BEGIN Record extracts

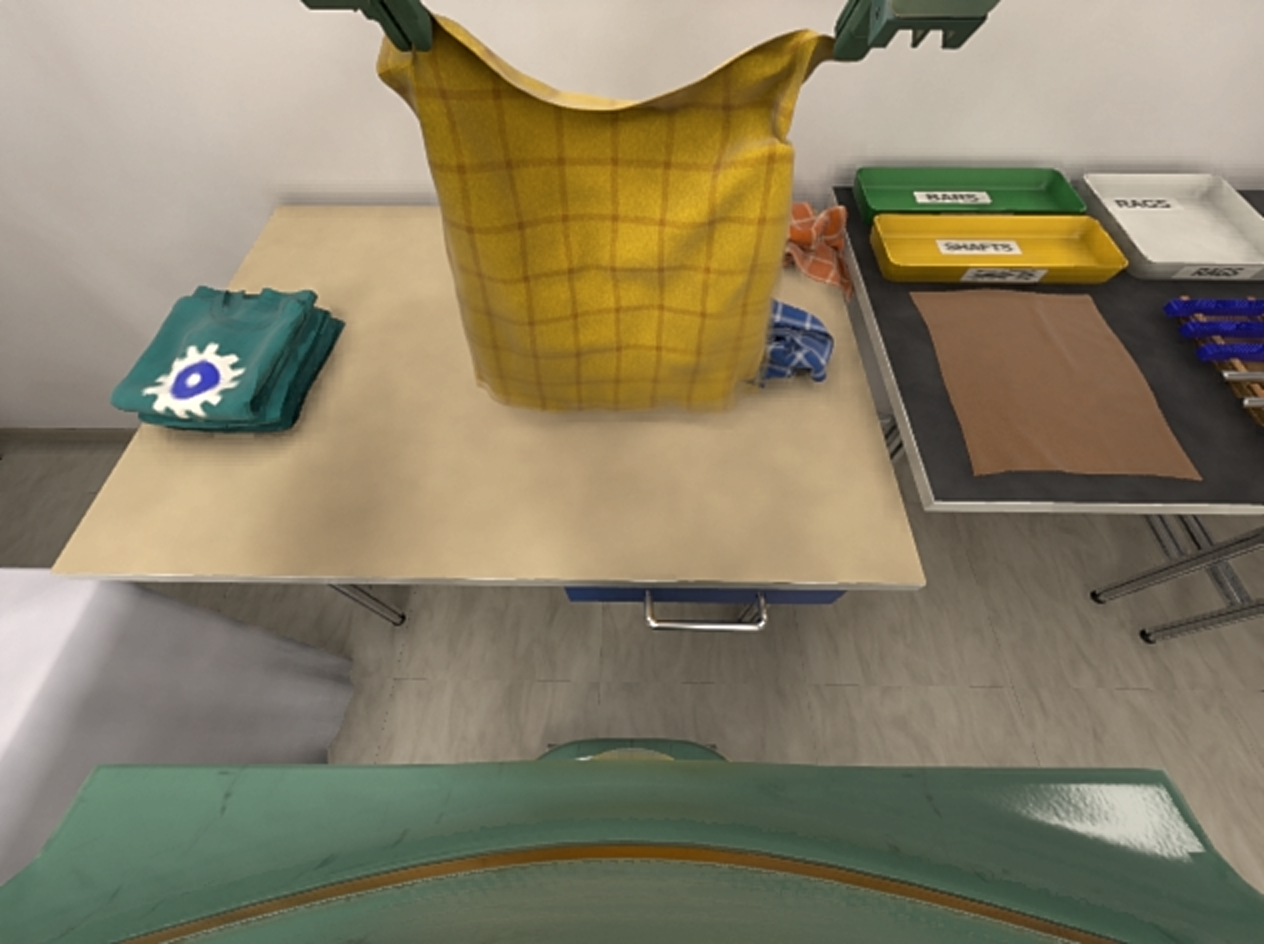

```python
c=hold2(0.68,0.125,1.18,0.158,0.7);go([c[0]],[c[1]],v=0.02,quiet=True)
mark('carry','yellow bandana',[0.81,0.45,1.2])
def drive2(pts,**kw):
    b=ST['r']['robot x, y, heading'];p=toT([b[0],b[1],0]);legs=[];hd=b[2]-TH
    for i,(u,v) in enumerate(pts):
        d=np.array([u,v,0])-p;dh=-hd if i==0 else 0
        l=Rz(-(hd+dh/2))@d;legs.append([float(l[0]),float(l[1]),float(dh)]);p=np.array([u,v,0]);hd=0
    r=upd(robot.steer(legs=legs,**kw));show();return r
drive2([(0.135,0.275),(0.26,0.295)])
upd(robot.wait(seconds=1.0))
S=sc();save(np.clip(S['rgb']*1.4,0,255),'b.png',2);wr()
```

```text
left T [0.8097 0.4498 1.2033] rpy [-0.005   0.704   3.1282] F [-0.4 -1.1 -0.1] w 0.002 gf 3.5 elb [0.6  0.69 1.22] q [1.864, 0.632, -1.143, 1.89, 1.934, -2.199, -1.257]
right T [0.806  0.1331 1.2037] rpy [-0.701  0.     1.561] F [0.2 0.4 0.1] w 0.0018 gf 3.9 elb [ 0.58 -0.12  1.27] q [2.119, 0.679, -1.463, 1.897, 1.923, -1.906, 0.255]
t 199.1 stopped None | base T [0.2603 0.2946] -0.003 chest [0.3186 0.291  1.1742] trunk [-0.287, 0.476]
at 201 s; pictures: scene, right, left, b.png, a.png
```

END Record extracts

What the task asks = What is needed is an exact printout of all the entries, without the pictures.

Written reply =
```python
c=hold2(0.68,0.125,1.18,0.158,0.7);go([c[0]],[c[1]],v=0.02,quiet=True)
mark('carry','yellow bandana',[0.81,0.45,1.2])
def drive2(pts,**kw):
    b=ST['r']['robot x, y, heading'];p=toT([b[0],b[1],0]);legs=[];hd=b[2]-TH
    for i,(u,v) in enumerate(pts):
        d=np.array([u,v,0])-p;dh=-hd if i==0 else 0
        l=Rz(-(hd+dh/2))@d;legs.append([float(l[0]),float(l[1]),float(dh)]);p=np.array([u,v,0]);hd=0
    r=upd(robot.steer(legs=legs,**kw));show();return r
drive2([(0.135,0.275),(0.26,0.295)])
upd(robot.wait(seconds=1.0))
S=sc();save(np.clip(S['rgb']*1.4,0,255),'b.png',2);wr()
```

```text
left T [0.8097 0.4498 1.2033] rpy [-0.005   0.704   3.1282] F [-0.4 -1.1 -0.1] w 0.002 gf 3.5 elb [0.6  0.69 1.22] q [1.864, 0.632, -1.143, 1.89, 1.934, -2.199, -1.257]
right T [0.806  0.1331 1.2037] rpy [-0.701  0.     1.561] F [0.2 0.4 0.1] w 0.0018 gf 3.9 elb [ 0.58 -0.12  1.27] q [2.119, 0.679, -1.463, 1.897, 1.923, -1.906, 0.255]
t 199.1 stopped None | base T [0.2603 0.2946] -0.003 chest [0.3186 0.291  1.1742] trunk [-0.287, 0.476]
at 201 s; pictures: scene, right, left, b.png, a.png
```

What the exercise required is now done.